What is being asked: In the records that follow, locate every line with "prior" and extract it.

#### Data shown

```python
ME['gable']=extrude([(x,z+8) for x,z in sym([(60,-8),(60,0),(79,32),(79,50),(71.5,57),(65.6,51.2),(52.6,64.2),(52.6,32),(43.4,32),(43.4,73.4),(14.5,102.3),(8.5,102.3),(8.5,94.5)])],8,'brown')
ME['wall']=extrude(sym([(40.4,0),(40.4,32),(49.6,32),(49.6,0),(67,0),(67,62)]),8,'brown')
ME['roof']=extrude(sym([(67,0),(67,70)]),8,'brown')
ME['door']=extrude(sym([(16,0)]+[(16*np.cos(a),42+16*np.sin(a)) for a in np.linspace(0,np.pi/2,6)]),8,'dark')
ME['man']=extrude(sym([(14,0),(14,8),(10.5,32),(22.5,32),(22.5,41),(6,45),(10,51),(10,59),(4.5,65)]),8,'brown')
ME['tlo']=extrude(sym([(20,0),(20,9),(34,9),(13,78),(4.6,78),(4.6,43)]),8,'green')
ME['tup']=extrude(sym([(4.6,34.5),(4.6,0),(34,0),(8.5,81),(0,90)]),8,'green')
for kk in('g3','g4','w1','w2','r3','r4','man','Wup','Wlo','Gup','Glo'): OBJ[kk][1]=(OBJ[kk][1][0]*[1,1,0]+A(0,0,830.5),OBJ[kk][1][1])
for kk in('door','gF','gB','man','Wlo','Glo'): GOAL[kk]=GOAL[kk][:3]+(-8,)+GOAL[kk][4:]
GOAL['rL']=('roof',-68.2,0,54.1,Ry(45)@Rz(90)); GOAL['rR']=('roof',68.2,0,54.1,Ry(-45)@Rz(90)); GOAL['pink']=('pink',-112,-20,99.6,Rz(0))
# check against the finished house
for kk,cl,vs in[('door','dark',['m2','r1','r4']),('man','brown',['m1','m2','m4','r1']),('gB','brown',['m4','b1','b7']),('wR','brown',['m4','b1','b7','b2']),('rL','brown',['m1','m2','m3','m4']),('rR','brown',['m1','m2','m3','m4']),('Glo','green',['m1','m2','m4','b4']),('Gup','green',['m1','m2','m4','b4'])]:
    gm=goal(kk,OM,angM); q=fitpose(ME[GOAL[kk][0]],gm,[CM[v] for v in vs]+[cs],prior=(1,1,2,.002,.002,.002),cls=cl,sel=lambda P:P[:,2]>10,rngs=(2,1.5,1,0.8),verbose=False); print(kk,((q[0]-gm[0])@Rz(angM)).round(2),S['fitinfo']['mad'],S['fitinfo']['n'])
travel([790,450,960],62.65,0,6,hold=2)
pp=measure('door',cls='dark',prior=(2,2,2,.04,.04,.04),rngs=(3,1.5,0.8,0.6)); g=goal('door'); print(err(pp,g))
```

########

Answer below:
    gm=goal(kk,OM,angM); q=fitpose(ME[GOAL[kk][0]],gm,[CM[v] for v in vs]+[cs],prior=(1,1,2,.002,.002,.002),cls=cl,sel=lambda P:P[:,2]>10,rngs=(2,1.5,1,0.8),verbose=False); print(kk,((q[0]-gm[0])@Rz(angM)).round(2),S['fitinfo']['mad'],S['fitinfo']['n'])
pp=measure('door',cls='dark',prior=(2,2,2,.04,.04,.04),rngs=(3,1.5,0.8,0.6)); g=goal('door'); print(err(pp,g))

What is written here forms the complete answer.